Meu arsenal está quase completo: tenho a Magnum com silenciador, um Colt Cobra 38, duas navalhas, uma carabina 12, um Taurus 38 capenga, um punhal e um facão. Com o facão vou cortar a cabeça de alguém num golpe só. Vi no cinema, num desses países asiáticos, ainda no tempo dos ingleses¬ um ritual que consistia em cortar a cabeça de um animal, creio que um búfalo, num golpe único. Os oficiais ingleses presidiam a cerimônia com um ar de enfado, mas os decapitadores eram verdadeiros artistas. Um golpe seco e a cabeça do animal rolava, o sangue esguichando.


* * *
Na casa de uma mulher que me apanhou na rua. Coroa, diz que estuda no colégio noturno. Já passei por isso, meu colégio foi o mais noturno de todos os colégios noturnos do mundo, tão ruim que já não existe mais, foi demolido. Até a rua onde ele ficava foi demolida. Ela pergunta o que eu faço e digo que sou poeta, o que é rigorosamente verdade. Ela me pede que recite um poema meu. Eis: Os ricos gostam de dormir tarde/ apenas porque sabem que a corja/ tem que dormir cedo para trabalhar de manhã/ Essa é mais uma chance que eles/ têm de ser diferentes:/ parasitar,/ desprezar os que suam para ganhar a comida,/ dormir até tarde,/ tarde/ um dia/ ainda bem,/ demais./



Ela corta perguntando se gosto de cinema.
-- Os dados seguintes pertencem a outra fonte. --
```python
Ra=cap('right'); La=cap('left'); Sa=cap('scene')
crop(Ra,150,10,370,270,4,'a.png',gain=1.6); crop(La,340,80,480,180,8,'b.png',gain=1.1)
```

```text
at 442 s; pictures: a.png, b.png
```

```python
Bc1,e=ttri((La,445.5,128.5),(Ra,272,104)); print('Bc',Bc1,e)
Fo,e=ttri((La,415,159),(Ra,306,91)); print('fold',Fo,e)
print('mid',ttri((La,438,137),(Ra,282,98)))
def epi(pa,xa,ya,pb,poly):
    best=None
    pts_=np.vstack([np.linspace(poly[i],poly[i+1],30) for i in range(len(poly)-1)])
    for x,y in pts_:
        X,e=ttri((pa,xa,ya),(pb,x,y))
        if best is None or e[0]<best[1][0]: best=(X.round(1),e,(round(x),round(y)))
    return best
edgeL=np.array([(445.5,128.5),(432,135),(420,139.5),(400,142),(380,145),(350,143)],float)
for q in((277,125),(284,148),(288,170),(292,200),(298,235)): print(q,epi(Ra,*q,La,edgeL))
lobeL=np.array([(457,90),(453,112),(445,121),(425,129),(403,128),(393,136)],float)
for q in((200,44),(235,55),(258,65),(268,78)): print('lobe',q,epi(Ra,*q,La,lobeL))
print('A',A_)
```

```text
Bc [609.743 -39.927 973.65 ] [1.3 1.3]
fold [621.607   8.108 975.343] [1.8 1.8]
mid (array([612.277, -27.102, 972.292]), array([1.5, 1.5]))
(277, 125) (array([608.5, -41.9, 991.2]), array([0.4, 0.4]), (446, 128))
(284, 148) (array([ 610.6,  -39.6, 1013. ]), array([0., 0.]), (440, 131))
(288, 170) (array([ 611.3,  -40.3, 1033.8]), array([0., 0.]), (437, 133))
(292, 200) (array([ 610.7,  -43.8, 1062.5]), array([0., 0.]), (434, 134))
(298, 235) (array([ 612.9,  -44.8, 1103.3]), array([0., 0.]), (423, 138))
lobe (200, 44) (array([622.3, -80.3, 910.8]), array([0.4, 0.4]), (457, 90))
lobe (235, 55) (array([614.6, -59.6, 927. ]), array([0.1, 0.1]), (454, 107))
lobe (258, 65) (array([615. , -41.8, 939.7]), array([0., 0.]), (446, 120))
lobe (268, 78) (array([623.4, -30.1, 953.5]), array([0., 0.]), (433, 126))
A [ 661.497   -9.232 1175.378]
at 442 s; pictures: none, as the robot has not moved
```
E o poema? Ela não entende. Continuo: Sabia sambar e cair na paixão/ e rolar pelo chão/ apenas por pouco tempo./ Do suor do seu rosto nada fora construído./ Queria morrer com ela,/ mas isso foi outro dia,/ ainda outro dia./ No cinema Íris, na rua da Carioca/ o Fantasma da Ópera/ Um sujeito de preto,/ pasta preta, o rosto escondido,/ na mão um lenço branco imaculado,/ tocava punheta nos espectadores;/ na mesma época, em Copacabana,/ um outro/ que nem apelido tinha,/ bebia o mijo dos mictórios dos cinemas/ e o rosto dele era verde e inesquecível./ A História é feita de gente morta/ e o futuro de gente que vai morrer./ Você pensa que ela vai sofrer?/ Ela é forte; resistirá./ Resistiria também; se¬ fosse fraca./ Agora você, não sei./ Você fingiu tanto tempo, deu socos e gritos, embusteou/ Você está cansado,/ você. acabou,/ não sei o que te mantém vivo./


Ela não entendia de poesia. Estava solo comigo e que¬ria fingir indiferença, dava bocejos exasperados. A farsanteza das mulheres.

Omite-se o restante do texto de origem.